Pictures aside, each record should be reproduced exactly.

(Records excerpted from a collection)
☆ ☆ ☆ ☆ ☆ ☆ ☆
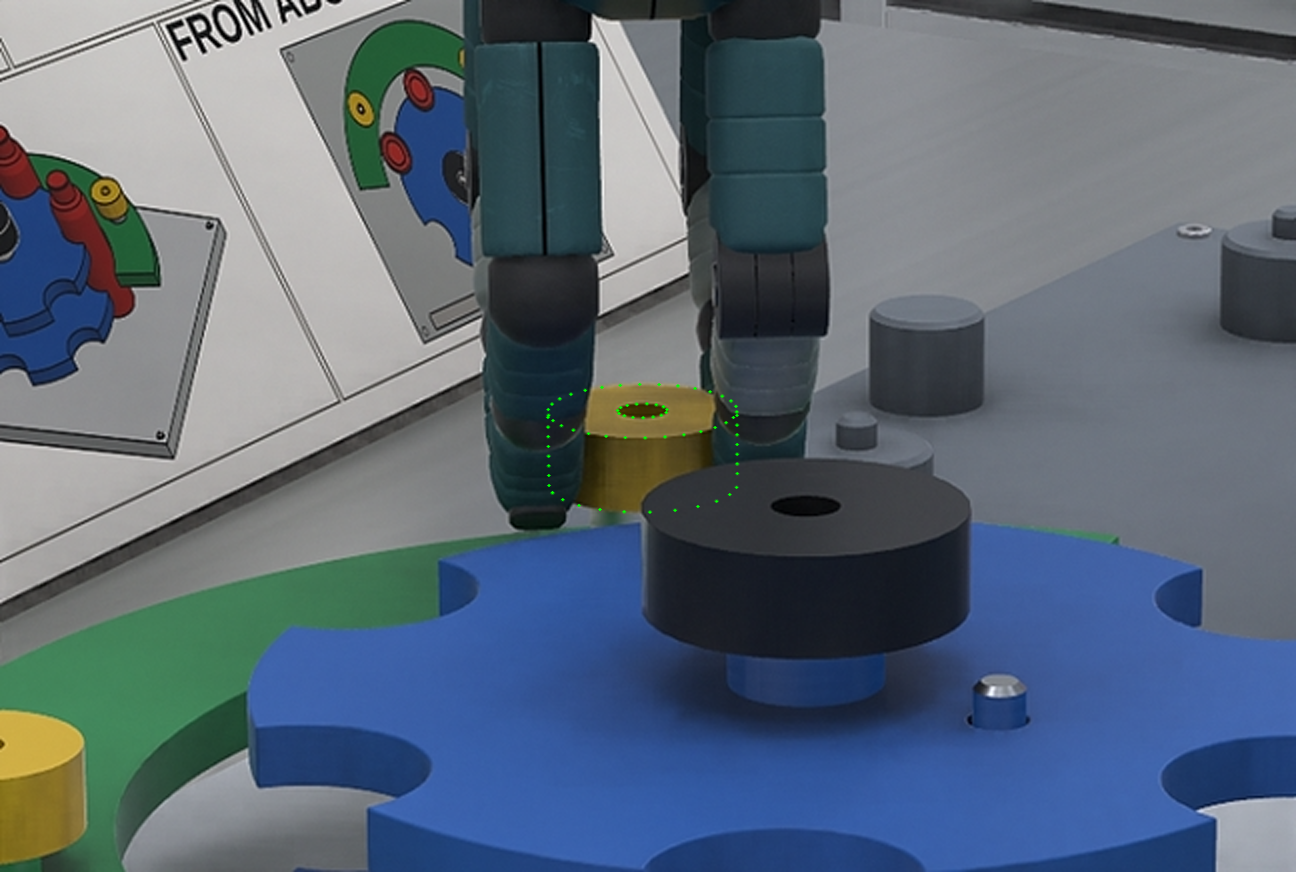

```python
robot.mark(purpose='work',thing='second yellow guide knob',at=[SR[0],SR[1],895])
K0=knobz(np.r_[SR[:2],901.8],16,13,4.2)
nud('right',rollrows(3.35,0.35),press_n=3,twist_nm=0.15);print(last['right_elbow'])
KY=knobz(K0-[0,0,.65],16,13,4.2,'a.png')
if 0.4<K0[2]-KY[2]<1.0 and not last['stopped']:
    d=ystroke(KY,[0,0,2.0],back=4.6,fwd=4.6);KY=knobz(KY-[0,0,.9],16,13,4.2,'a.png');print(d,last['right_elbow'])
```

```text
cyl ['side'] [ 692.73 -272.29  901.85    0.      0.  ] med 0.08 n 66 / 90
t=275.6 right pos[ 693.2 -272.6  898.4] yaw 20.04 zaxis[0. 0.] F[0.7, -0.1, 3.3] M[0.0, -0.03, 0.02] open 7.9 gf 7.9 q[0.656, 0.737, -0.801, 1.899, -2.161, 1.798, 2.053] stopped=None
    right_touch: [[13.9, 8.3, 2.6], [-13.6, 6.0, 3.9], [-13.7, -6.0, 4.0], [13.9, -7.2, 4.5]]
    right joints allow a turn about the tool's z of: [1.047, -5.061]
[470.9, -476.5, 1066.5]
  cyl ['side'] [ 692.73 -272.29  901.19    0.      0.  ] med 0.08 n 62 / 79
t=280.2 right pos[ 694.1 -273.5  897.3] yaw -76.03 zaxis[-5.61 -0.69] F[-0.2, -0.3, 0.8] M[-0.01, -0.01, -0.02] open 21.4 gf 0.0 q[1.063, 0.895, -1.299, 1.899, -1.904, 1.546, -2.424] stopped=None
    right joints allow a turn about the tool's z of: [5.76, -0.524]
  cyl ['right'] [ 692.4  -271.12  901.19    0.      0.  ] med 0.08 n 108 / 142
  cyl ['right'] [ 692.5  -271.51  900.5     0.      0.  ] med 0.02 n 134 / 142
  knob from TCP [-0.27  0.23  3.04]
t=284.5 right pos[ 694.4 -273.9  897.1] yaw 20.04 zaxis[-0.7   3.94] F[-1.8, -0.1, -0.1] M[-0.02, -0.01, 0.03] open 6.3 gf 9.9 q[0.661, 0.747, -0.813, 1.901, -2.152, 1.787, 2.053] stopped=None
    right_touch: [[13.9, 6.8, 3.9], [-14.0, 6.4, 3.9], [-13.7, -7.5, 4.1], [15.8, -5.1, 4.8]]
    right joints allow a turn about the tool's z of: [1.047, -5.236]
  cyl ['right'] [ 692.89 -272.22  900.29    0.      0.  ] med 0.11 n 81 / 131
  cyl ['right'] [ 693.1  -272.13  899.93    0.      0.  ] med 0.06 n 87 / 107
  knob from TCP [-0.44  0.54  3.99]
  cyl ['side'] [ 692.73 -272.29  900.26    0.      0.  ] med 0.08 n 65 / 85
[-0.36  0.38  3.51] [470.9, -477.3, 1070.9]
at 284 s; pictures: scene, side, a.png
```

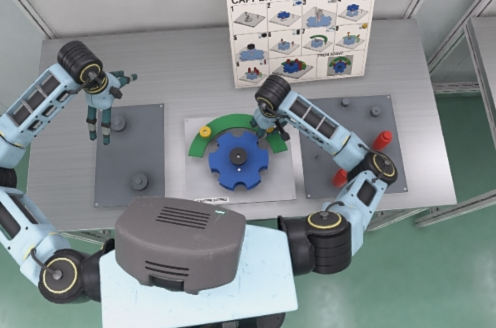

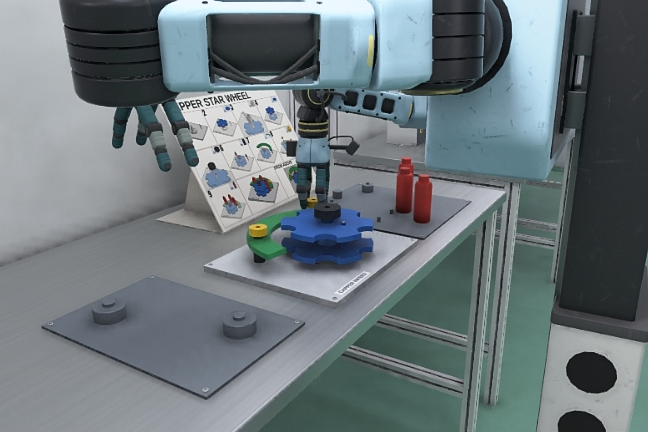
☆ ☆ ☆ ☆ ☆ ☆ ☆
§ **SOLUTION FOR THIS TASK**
```python
robot.mark(purpose='work',thing='second yellow guide knob',at=[SR[0],SR[1],895])
K0=knobz(np.r_[SR[:2],901.8],16,13,4.2)
nud('right',rollrows(3.35,0.35),press_n=3,twist_nm=0.15);print(last['right_elbow'])
KY=knobz(K0-[0,0,.65],16,13,4.2,'a.png')
if 0.4<K0[2]-KY[2]<1.0 and not last['stopped']:
    d=ystroke(KY,[0,0,2.0],back=4.6,fwd=4.6);KY=knobz(KY-[0,0,.9],16,13,4.2,'a.png');print(d,last['right_elbow'])
```

```text
cyl ['side'] [ 692.73 -272.29  901.85    0.      0.  ] med 0.08 n 66 / 90
t=275.6 right pos[ 693.2 -272.6  898.4] yaw 20.04 zaxis[0. 0.] F[0.7, -0.1, 3.3] M[0.0, -0.03, 0.02] open 7.9 gf 7.9 q[0.656, 0.737, -0.801, 1.899, -2.161, 1.798, 2.053] stopped=None
    right_touch: [[13.9, 8.3, 2.6], [-13.6, 6.0, 3.9], [-13.7, -6.0, 4.0], [13.9, -7.2, 4.5]]
    right joints allow a turn about the tool's z of: [1.047, -5.061]
[470.9, -476.5, 1066.5]
  cyl ['side'] [ 692.73 -272.29  901.19    0.      0.  ] med 0.08 n 62 / 79
t=280.2 right pos[ 694.1 -273.5  897.3] yaw -76.03 zaxis[-5.61 -0.69] F[-0.2, -0.3, 0.8] M[-0.01, -0.01, -0.02] open 21.4 gf 0.0 q[1.063, 0.895, -1.299, 1.899, -1.904, 1.546, -2.424] stopped=None
    right joints allow a turn about the tool's z of: [5.76, -0.524]
  cyl ['right'] [ 692.4  -271.12  901.19    0.      0.  ] med 0.08 n 108 / 142
  cyl ['right'] [ 692.5  -271.51  900.5     0.      0.  ] med 0.02 n 134 / 142
  knob from TCP [-0.27  0.23  3.04]
t=284.5 right pos[ 694.4 -273.9  897.1] yaw 20.04 zaxis[-0.7   3.94] F[-1.8, -0.1, -0.1] M[-0.02, -0.01, 0.03] open 6.3 gf 9.9 q[0.661, 0.747, -0.813, 1.901, -2.152, 1.787, 2.053] stopped=None
    right_touch: [[13.9, 6.8, 3.9], [-14.0, 6.4, 3.9], [-13.7, -7.5, 4.1], [15.8, -5.1, 4.8]]
    right joints allow a turn about the tool's z of: [1.047, -5.236]
  cyl ['right'] [ 692.89 -272.22  900.29    0.      0.  ] med 0.11 n 81 / 131
  cyl ['right'] [ 693.1  -272.13  899.93    0.      0.  ] med 0.06 n 87 / 107
  knob from TCP [-0.44  0.54  3.99]
  cyl ['side'] [ 692.73 -272.29  900.26    0.      0.  ] med 0.08 n 65 / 85
[-0.36  0.38  3.51] [470.9, -477.3, 1070.9]
at 284 s; pictures: scene, side, a.png
```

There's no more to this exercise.